Bruno shouldn't be "proud" of the price of iText because they are way,
way too low.

I see here questions that involve the other side of software
engineering: the part many people ignore.  So this is a digression,
but maybe not: similar to people who ask obvious questions about iText
but since they are continually asked they should be answered.

Software engineering is ... engineering.  That is we trade between a
series of constraints to produce something that is hopefully valuable
to our buyer, designed to require little support, and we do that
within the constraints we have.

Some of these are physical constraints of technology or science.  We
must not build a piece of software for wide release that requires,
say, 1TB of RAM per machine because it's very unlikely the machines
will have this.  We may be able to do great things with so much memory
-- very fast real-time detailed 3D rendering of entire city blocks at
once -- but the benefit is irrelevant because the machines required to
run them would be too expensive.

Other constraints are legal.  For example, we know we can make a great
deal of money with websites or software that redistributes music or
movies we don't own, or that steals money from the end-users, but this
is illegal and unethical so we don't do that either.
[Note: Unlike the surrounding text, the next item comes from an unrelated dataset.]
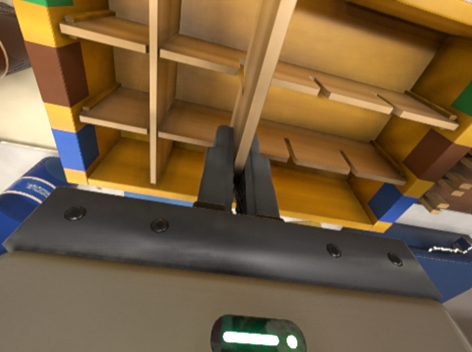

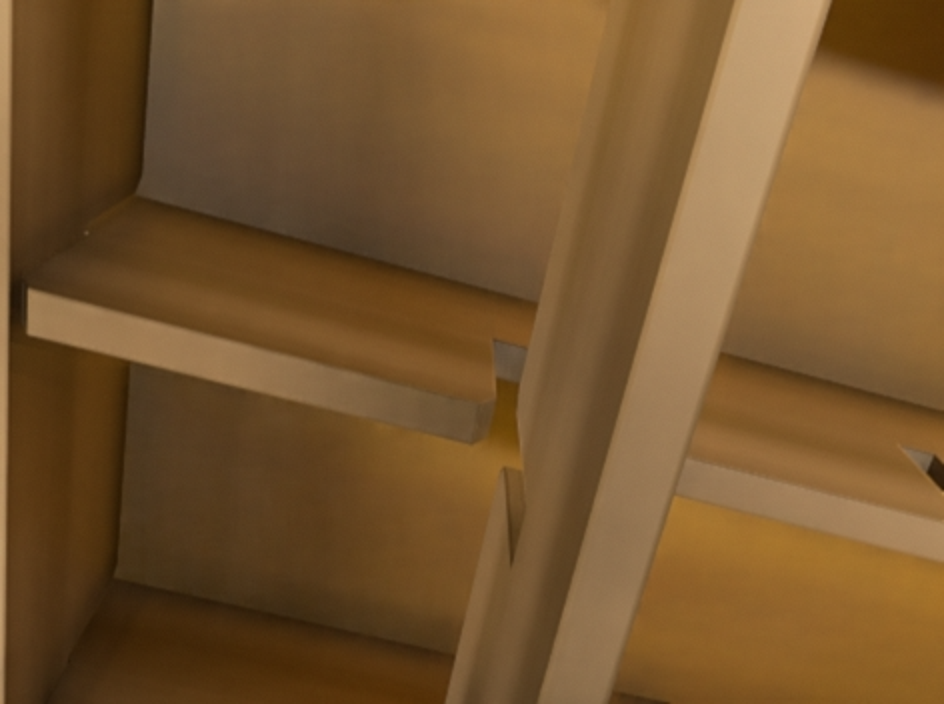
We don't even think about obeying these constraints while designing:
it would be ludicrous to ignore them.

But other constraints are time and money and we ignore these all the
time.  If a customer wants a feature that requires programatically
generated PDF why would you quote a program including iText without
first finding out licensing fees?!  This is like quoting a price to
build a house on a parcel of land, including acquisition of the land
in your quote, and not first purchasing or finding out the price of
the plot of land.

Just like it is insulting to Bruno when people won't do basic research
into how to use iText it is insulting to refuse to pay for it, or to
assume it is worth nothing, or should be free.  Years ago I built
PDF's from scratch, before pdflib and iText were available, and it was
awful: it is tedious and time consuming.  Bruno's solution, iText,
works great.

If your customers are insisting on PDF generation then you can make
your own PDF's, you can use an old version of iText, you can try to
license another component, you can tell them it will be too expensive,
but you can't just say "I want to buy a Mercedes and only budgeted for
a Volkswagon, so you must sell me a Mercedes for the price of a
Volkswagon" and that is *exactly* what you are doing, except the
machine is a software component rather than a car.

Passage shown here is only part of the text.